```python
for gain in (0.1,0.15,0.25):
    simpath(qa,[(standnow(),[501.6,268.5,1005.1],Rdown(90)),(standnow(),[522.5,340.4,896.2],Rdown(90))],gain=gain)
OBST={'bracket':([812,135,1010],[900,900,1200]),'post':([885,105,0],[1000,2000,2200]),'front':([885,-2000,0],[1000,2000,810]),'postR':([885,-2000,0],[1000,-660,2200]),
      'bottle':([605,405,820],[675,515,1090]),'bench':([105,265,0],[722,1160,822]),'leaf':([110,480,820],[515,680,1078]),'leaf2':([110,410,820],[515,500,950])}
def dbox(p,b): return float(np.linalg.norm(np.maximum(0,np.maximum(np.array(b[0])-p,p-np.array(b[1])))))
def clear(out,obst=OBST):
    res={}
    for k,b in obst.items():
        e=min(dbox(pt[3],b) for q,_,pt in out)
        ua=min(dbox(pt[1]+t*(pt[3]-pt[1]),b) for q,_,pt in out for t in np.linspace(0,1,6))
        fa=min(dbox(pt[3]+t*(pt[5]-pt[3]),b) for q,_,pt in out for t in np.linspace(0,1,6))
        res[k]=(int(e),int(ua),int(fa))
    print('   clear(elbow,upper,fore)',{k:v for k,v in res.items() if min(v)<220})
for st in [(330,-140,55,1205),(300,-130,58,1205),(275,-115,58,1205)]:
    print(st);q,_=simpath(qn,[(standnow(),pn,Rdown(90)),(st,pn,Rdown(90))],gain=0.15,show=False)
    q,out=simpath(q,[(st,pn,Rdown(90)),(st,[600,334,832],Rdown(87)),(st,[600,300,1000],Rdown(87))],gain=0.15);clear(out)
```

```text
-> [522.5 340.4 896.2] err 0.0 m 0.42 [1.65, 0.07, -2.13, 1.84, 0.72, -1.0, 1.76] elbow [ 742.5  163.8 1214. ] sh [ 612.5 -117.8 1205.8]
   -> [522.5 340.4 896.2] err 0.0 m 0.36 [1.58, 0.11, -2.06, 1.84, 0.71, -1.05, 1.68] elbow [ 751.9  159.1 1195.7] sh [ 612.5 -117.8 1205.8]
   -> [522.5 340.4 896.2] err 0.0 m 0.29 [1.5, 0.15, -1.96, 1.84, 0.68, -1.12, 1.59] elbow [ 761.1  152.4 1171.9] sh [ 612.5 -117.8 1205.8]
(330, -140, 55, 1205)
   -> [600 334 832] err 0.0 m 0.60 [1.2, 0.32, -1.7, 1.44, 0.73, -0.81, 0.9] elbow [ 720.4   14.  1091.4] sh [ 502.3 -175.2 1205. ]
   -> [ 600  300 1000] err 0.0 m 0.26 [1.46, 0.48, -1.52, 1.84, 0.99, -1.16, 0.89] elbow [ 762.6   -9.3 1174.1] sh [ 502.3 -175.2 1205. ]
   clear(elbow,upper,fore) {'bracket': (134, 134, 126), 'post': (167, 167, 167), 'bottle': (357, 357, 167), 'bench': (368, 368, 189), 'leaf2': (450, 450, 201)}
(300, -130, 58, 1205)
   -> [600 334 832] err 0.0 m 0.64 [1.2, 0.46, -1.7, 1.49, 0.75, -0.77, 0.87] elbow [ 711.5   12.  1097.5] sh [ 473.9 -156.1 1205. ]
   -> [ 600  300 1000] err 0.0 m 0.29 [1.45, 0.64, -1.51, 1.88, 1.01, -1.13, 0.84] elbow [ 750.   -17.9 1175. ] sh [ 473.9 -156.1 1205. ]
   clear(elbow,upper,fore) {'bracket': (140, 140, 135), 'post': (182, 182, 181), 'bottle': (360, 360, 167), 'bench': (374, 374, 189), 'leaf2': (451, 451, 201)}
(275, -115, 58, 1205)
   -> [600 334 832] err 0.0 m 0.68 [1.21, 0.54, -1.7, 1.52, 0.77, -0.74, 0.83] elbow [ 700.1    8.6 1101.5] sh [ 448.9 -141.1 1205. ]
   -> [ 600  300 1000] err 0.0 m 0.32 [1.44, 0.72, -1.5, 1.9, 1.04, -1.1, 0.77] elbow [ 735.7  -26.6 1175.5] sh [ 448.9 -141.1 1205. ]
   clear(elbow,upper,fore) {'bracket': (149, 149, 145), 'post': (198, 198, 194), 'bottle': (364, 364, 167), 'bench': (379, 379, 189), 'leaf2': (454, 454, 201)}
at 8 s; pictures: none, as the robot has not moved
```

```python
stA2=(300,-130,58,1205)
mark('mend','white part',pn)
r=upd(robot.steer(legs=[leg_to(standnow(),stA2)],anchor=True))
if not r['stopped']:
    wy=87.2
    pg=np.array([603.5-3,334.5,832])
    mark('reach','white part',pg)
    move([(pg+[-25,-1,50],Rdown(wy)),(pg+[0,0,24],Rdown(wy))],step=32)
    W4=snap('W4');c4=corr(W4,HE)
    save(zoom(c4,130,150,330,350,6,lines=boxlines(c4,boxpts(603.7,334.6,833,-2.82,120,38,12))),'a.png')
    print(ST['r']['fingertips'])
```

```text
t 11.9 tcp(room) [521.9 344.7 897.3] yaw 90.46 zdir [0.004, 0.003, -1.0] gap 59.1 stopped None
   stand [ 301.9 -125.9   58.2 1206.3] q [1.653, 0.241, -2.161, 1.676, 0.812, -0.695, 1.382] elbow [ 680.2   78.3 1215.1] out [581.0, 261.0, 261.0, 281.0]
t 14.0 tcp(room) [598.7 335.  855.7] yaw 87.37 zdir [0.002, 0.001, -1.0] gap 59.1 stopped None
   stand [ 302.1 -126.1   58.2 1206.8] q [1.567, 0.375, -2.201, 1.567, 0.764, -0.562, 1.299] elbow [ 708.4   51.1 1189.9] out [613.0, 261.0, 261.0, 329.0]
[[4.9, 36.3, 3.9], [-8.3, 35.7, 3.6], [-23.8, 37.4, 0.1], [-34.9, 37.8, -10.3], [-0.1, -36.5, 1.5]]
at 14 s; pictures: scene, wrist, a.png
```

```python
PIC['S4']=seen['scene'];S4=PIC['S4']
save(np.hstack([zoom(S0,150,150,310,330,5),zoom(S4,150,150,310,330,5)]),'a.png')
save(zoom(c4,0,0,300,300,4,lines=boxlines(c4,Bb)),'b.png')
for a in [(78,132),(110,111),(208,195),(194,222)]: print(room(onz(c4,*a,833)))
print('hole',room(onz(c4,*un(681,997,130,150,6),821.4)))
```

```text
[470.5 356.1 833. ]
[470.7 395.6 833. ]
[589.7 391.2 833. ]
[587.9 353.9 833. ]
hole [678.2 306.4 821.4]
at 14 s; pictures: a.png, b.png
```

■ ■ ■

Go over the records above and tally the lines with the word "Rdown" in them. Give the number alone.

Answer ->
4